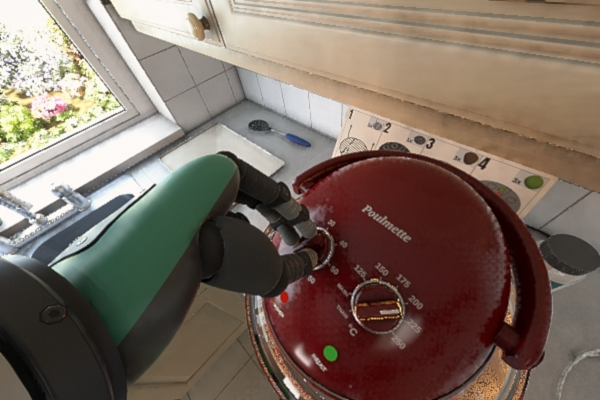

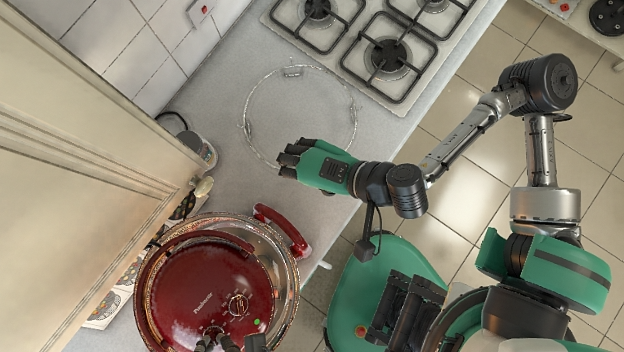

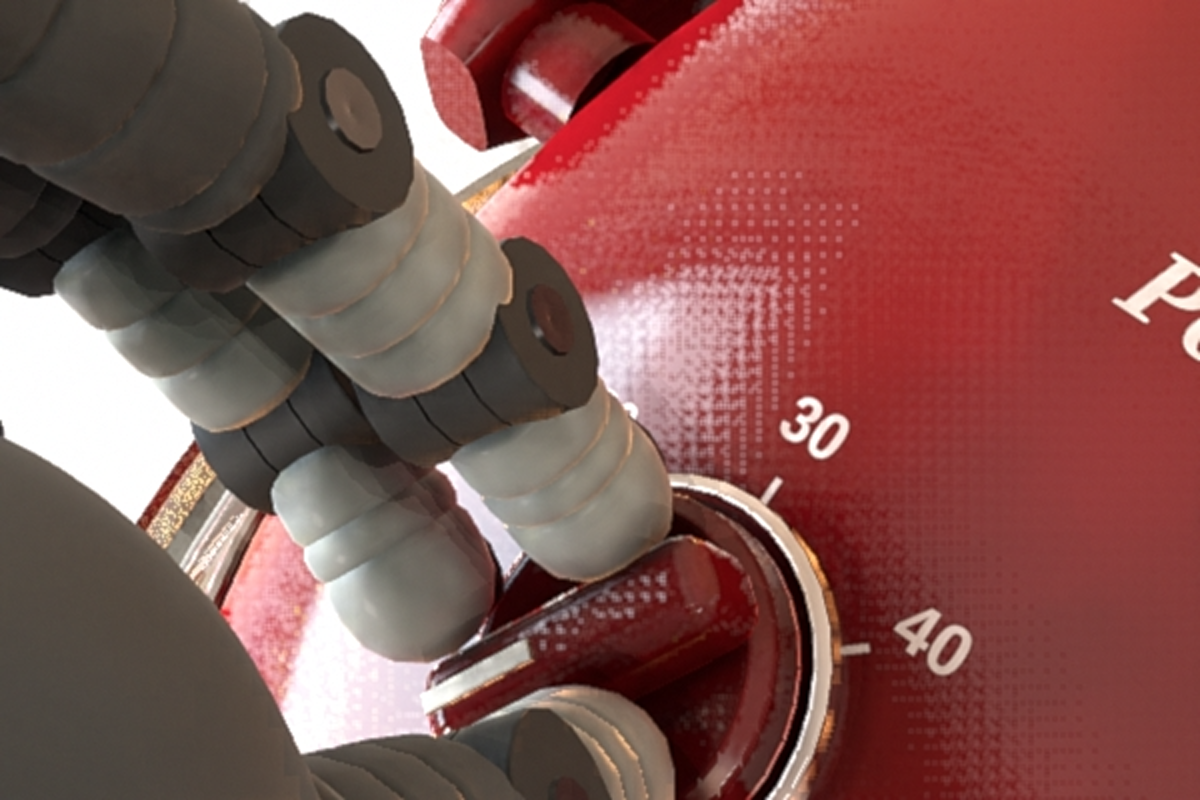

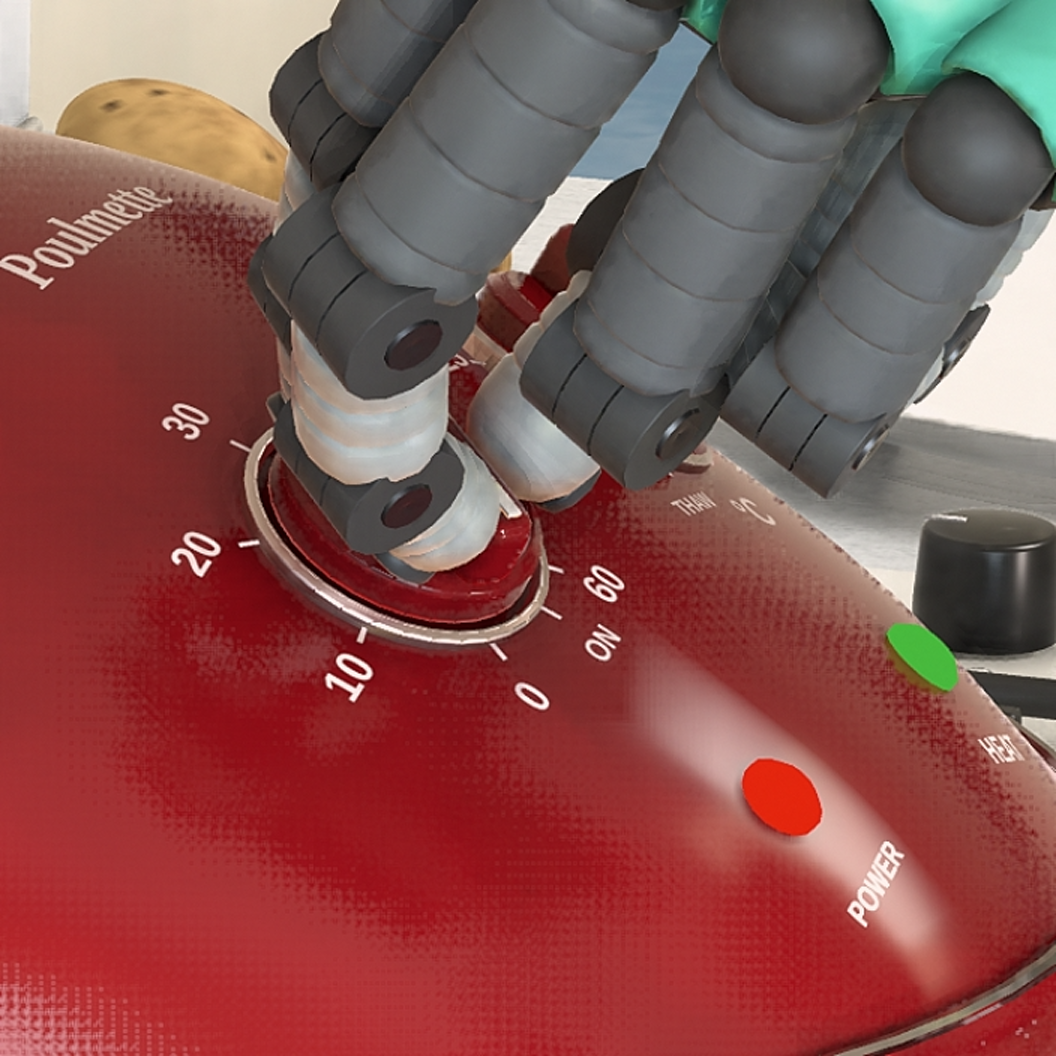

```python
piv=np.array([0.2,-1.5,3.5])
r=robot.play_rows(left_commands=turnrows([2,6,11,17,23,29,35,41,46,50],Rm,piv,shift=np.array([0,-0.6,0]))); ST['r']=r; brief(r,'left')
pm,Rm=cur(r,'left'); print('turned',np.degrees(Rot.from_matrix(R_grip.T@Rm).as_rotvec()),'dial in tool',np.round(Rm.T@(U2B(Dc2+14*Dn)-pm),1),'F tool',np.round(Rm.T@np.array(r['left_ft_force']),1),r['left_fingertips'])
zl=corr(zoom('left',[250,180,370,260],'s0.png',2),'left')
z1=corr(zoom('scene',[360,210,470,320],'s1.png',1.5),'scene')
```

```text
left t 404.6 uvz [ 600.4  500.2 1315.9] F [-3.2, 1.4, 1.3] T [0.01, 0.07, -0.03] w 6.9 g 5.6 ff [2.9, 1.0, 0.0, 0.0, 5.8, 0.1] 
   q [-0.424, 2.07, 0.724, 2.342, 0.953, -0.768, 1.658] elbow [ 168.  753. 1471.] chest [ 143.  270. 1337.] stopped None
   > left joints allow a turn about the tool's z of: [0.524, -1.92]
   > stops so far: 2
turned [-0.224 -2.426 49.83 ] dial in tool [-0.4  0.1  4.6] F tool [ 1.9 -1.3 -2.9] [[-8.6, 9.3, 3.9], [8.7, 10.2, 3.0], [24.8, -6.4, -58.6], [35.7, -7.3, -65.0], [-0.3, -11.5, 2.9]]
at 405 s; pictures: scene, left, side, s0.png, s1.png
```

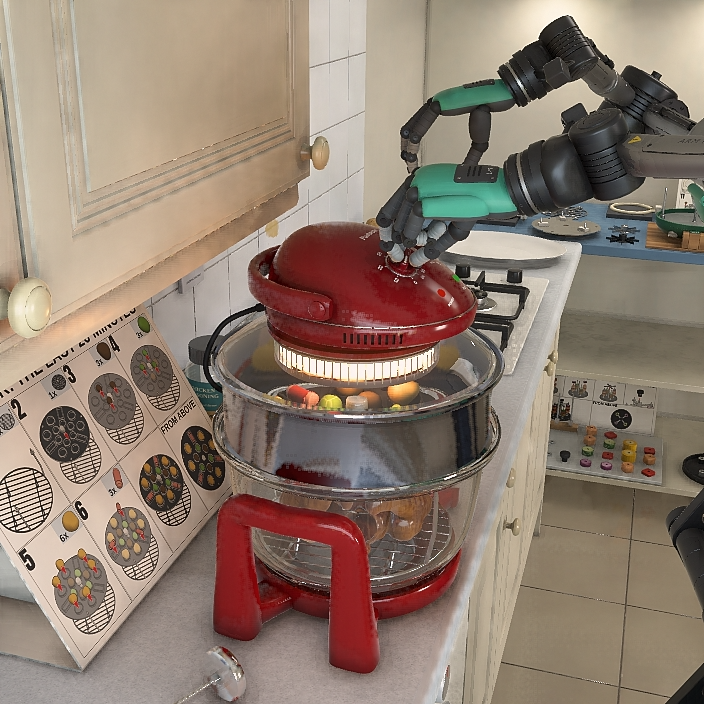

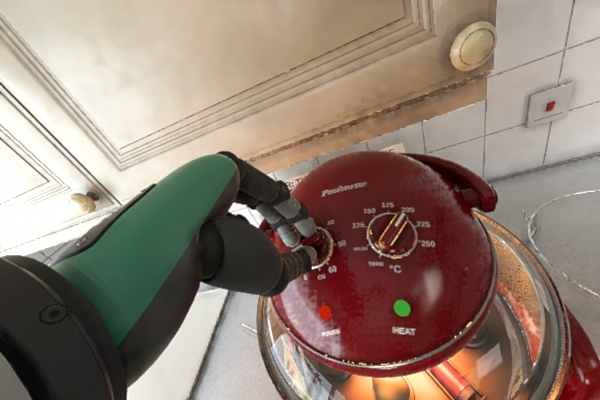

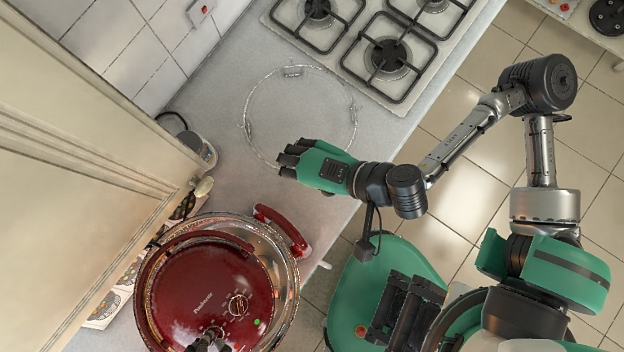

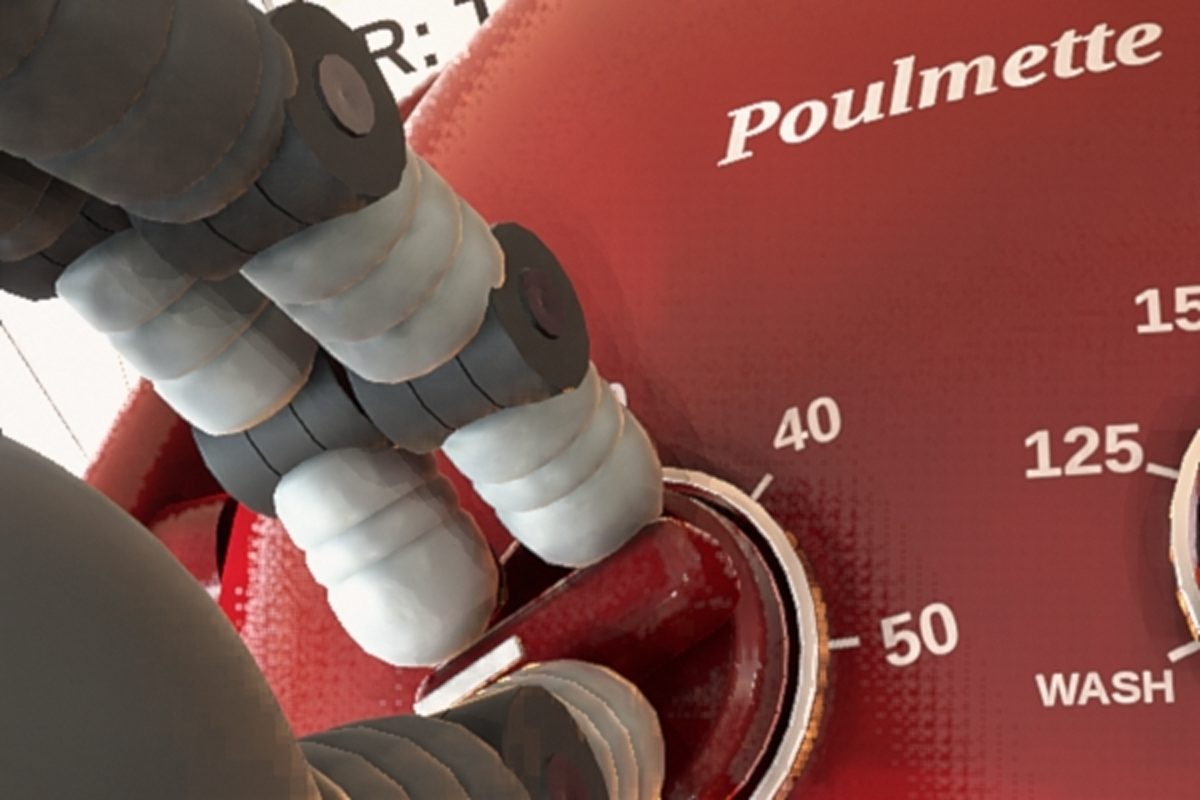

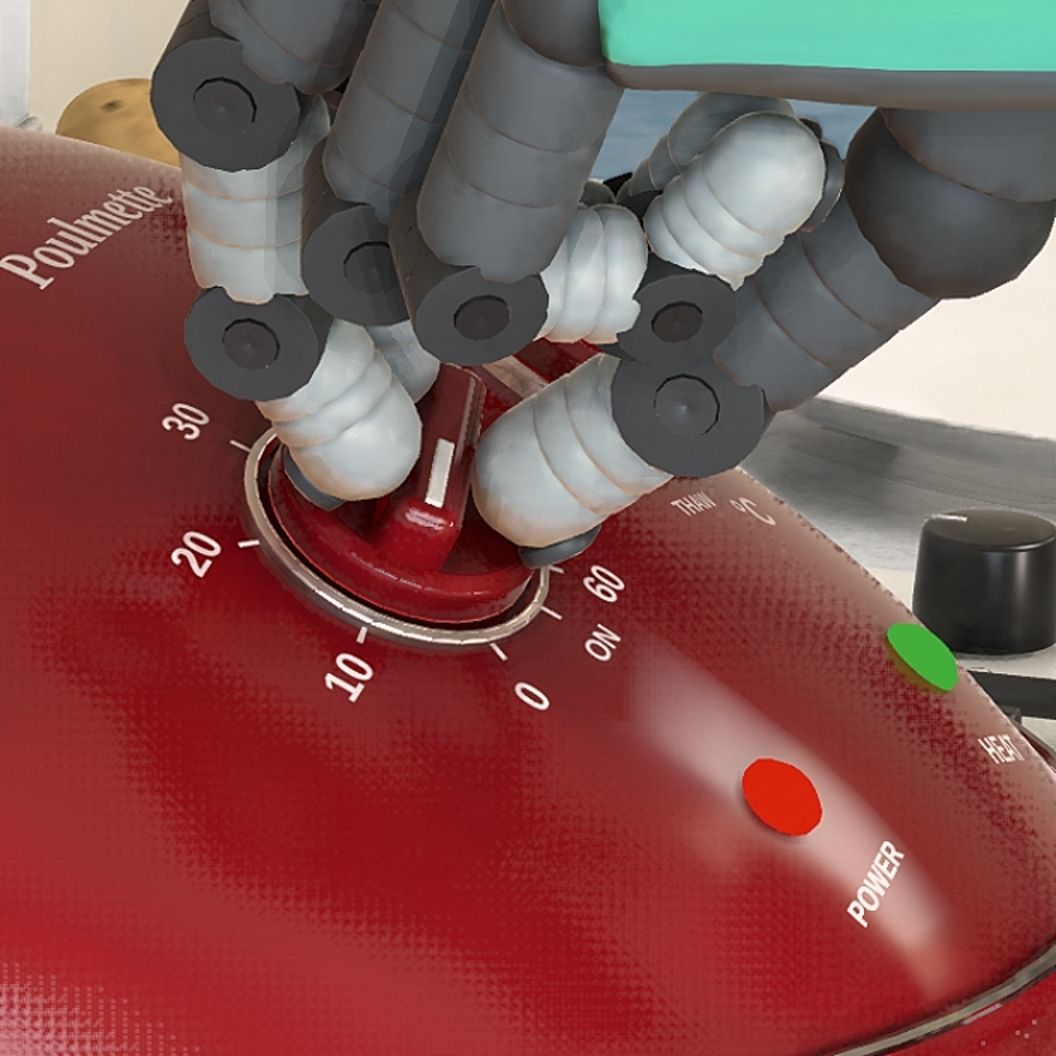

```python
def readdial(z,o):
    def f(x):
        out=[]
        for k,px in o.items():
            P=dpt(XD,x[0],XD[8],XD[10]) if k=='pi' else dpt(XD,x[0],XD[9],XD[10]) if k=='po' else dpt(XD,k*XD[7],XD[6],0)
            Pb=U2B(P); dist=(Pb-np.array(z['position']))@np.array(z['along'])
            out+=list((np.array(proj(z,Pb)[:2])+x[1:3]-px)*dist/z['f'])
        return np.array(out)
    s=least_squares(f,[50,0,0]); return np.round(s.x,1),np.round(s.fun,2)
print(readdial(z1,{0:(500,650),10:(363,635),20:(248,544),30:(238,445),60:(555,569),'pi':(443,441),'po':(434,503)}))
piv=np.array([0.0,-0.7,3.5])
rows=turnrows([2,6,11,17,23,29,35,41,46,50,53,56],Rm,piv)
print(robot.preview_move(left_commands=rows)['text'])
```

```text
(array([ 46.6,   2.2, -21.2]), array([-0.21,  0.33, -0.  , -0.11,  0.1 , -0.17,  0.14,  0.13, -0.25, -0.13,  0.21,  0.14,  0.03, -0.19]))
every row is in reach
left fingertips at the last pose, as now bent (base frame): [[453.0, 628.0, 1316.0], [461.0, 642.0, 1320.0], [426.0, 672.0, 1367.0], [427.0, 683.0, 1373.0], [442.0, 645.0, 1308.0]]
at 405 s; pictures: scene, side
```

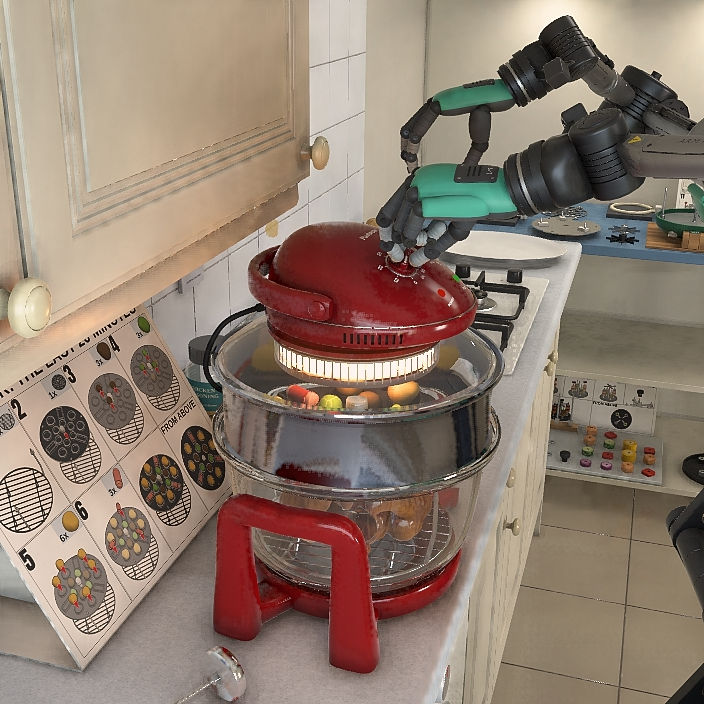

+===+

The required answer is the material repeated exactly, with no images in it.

```python
piv=np.array([0.2,-1.5,3.5])
r=robot.play_rows(left_commands=turnrows([2,6,11,17,23,29,35,41,46,50],Rm,piv,shift=np.array([0,-0.6,0]))); ST['r']=r; brief(r,'left')
pm,Rm=cur(r,'left'); print('turned',np.degrees(Rot.from_matrix(R_grip.T@Rm).as_rotvec()),'dial in tool',np.round(Rm.T@(U2B(Dc2+14*Dn)-pm),1),'F tool',np.round(Rm.T@np.array(r['left_ft_force']),1),r['left_fingertips'])
zl=corr(zoom('left',[250,180,370,260],'s0.png',2),'left')
z1=corr(zoom('scene',[360,210,470,320],'s1.png',1.5),'scene')
```

```text
left t 404.6 uvz [ 600.4  500.2 1315.9] F [-3.2, 1.4, 1.3] T [0.01, 0.07, -0.03] w 6.9 g 5.6 ff [2.9, 1.0, 0.0, 0.0, 5.8, 0.1] 
   q [-0.424, 2.07, 0.724, 2.342, 0.953, -0.768, 1.658] elbow [ 168.  753. 1471.] chest [ 143.  270. 1337.] stopped None
   > left joints allow a turn about the tool's z of: [0.524, -1.92]
   > stops so far: 2
turned [-0.224 -2.426 49.83 ] dial in tool [-0.4  0.1  4.6] F tool [ 1.9 -1.3 -2.9] [[-8.6, 9.3, 3.9], [8.7, 10.2, 3.0], [24.8, -6.4, -58.6], [35.7, -7.3, -65.0], [-0.3, -11.5, 2.9]]
at 405 s; pictures: scene, left, side, s0.png, s1.png
```






```python
def readdial(z,o):
    def f(x):
        out=[]
        for k,px in o.items():
            P=dpt(XD,x[0],XD[8],XD[10]) if k=='pi' else dpt(XD,x[0],XD[9],XD[10]) if k=='po' else dpt(XD,k*XD[7],XD[6],0)
            Pb=U2B(P); dist=(Pb-np.array(z['position']))@np.array(z['along'])
            out+=list((np.array(proj(z,Pb)[:2])+x[1:3]-px)*dist/z['f'])
        return np.array(out)
    s=least_squares(f,[50,0,0]); return np.round(s.x,1),np.round(s.fun,2)
print(readdial(z1,{0:(500,650),10:(363,635),20:(248,544),30:(238,445),60:(555,569),'pi':(443,441),'po':(434,503)}))
piv=np.array([0.0,-0.7,3.5])
rows=turnrows([2,6,11,17,23,29,35,41,46,50,53,56],Rm,piv)
print(robot.preview_move(left_commands=rows)['text'])
```

```text
(array([ 46.6,   2.2, -21.2]), array([-0.21,  0.33, -0.  , -0.11,  0.1 , -0.17,  0.14,  0.13, -0.25, -0.13,  0.21,  0.14,  0.03, -0.19]))
every row is in reach
left fingertips at the last pose, as now bent (base frame): [[453.0, 628.0, 1316.0], [461.0, 642.0, 1320.0], [426.0, 672.0, 1367.0], [427.0, 683.0, 1373.0], [442.0, 645.0, 1308.0]]
at 405 s; pictures: scene, side
```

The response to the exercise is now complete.